Abstract: 

The mediodorsal (MD) thalamus is a critical partner for the prefrontal cortex (PFC) in cognitive control. Accumulating evidence has shown that the MD regulates task uncertainty in decision making and enhance cognitive flexibility. However, the computational mechanism of this cognitive process remains unclear. Here we trained biologically-constrained computational models to delineate the mechanistic role of MD in context-dependent decision making. We found that the addition of a feedforward MD structure to the recurrent PFC increased robustness to low cue signal-to-noise ratio, enhanced working memory, and enabled rapid context switching.
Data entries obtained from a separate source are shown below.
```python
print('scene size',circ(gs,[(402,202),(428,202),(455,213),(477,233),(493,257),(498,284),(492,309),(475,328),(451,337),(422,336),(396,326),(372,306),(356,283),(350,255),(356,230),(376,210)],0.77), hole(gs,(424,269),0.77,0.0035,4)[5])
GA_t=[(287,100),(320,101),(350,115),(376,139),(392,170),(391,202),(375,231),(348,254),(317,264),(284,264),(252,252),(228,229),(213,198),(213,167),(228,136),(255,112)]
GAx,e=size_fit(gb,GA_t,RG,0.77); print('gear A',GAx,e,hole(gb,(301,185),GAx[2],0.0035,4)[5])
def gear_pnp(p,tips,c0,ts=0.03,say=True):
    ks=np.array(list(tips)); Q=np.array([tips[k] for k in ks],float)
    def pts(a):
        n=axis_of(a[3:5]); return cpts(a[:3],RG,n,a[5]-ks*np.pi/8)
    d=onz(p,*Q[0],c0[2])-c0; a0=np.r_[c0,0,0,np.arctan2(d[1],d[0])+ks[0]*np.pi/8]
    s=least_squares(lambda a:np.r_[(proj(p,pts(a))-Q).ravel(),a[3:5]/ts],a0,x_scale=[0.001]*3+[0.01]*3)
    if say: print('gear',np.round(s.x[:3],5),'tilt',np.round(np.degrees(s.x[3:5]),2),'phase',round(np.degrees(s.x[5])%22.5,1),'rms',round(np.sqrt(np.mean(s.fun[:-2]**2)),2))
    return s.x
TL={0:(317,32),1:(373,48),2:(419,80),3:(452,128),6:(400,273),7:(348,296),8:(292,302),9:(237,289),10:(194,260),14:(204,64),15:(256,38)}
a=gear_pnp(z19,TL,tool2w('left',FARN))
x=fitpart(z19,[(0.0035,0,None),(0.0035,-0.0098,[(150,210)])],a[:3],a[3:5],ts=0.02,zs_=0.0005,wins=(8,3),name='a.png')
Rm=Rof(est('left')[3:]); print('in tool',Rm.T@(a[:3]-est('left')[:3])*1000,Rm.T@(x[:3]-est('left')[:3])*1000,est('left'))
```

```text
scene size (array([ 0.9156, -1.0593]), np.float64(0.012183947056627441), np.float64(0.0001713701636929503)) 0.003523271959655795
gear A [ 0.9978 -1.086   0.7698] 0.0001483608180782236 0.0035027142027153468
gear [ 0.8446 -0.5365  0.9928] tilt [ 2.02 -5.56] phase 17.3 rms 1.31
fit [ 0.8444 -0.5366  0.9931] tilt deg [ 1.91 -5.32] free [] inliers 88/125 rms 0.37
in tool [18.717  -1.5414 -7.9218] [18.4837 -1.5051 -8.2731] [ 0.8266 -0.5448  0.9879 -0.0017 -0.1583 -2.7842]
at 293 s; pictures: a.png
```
Incorporating genetically identified thalamocortical connectivity and interneuron cell types into the model replicated key neurophysiological findings in task-performing mice. Our model revealed computational mechanisms and geometric interpretations of MD in regulating cue uncertainty and context switching to enable cognitive flexibility. It also made experimentally testable predictions linking cognitive deficits with disrupted thalamocortical connectivity, prefrontal excitation-inhibition imbalance and dysfunctional inhibitory cell types.Finally, I will discuss several speculative computational hypotheses on MD-PFC interactions and neural plasticity to enable rapid prefrontal computation in the presence of changed task conditions.